The flying {capybara bone bolt} strikes The Goblin Thief in the upper body, tearing the muscle and tearing the hearth through the ({wolf leather cloak})!
A major artery in the heart has been opened by the attack!
The {capybara bone bolt] has lodged firmly in the wound!
Your hunter tore that heart not pierced. If I remember correctly then a pierced heart is a instakill but a torn heart causes massive bleeding.
I'm pretty sure the only true instakills in DF are loss of all brain function (if you dont' have tags that exempt it), having your head cut off (I do believe this is separate from brain damage oddly) and being bisected. No amount of damage to the heart could kill you in a single tick in game unless it caused you to lose all of your blood, and I don't know if that's even possible.
Do you actually know how long it takes to die, or at least pass out, from a heart wound?
You lose consciousness after about ten seconds, I believe. It's difficult to tell exactly how well that is represented in DF... anyone know how long a turn of combat in adventure mode is supposed to be?
A turn of combat is also determined by the speed of the creature, so it's even more vague.
That's true, but I believe a single tick is supposed to be a second long in adventure mode. So, presumably a creature with standard speed, 1,000 agility and no encumbrance would get a turn once per second. Fort mode is completely crazy in timing, so that goblin probably ran for what amounted to about 12 hours of spewing blood from a heart wound.

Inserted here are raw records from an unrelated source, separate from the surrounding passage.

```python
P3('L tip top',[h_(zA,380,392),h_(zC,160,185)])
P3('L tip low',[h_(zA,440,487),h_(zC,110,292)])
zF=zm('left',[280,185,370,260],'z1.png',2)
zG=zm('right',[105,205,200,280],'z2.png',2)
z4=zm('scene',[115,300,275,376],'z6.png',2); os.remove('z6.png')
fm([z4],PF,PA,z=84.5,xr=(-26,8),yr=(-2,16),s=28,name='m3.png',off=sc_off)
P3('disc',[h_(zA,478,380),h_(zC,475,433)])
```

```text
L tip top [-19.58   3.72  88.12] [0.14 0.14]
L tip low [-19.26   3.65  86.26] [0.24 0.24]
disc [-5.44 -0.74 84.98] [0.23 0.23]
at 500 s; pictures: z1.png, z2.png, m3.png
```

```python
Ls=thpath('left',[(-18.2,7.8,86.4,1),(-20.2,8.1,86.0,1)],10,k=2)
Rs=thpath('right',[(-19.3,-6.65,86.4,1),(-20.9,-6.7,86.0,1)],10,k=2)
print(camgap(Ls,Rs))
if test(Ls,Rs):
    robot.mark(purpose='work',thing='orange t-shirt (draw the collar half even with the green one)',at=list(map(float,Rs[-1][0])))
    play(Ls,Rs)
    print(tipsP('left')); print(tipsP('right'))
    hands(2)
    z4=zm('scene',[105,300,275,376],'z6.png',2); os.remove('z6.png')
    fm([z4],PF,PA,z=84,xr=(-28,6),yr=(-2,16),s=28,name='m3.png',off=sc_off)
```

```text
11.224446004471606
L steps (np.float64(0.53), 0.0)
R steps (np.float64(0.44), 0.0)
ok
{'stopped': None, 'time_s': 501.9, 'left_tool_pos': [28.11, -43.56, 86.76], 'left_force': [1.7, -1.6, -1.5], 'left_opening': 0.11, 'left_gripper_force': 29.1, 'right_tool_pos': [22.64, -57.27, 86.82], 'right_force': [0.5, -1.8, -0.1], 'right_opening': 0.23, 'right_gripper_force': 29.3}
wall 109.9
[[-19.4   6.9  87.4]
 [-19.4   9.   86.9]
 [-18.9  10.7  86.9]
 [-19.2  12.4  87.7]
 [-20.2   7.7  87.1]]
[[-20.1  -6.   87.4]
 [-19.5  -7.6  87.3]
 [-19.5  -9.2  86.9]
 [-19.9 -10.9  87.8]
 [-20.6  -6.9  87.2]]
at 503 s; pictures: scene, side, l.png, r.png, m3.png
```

Back to the topic at hand, I'm all for more realism. Broken bones are very effective at incapacitating from pain, but so far as I've seen pretty much no other injuries will ever cause enough pain to knock someone out, and of course, creatures are willing to fight on despite having lost three limbs and having most of their blood on the ground. I
think that will be improved in the next version actually.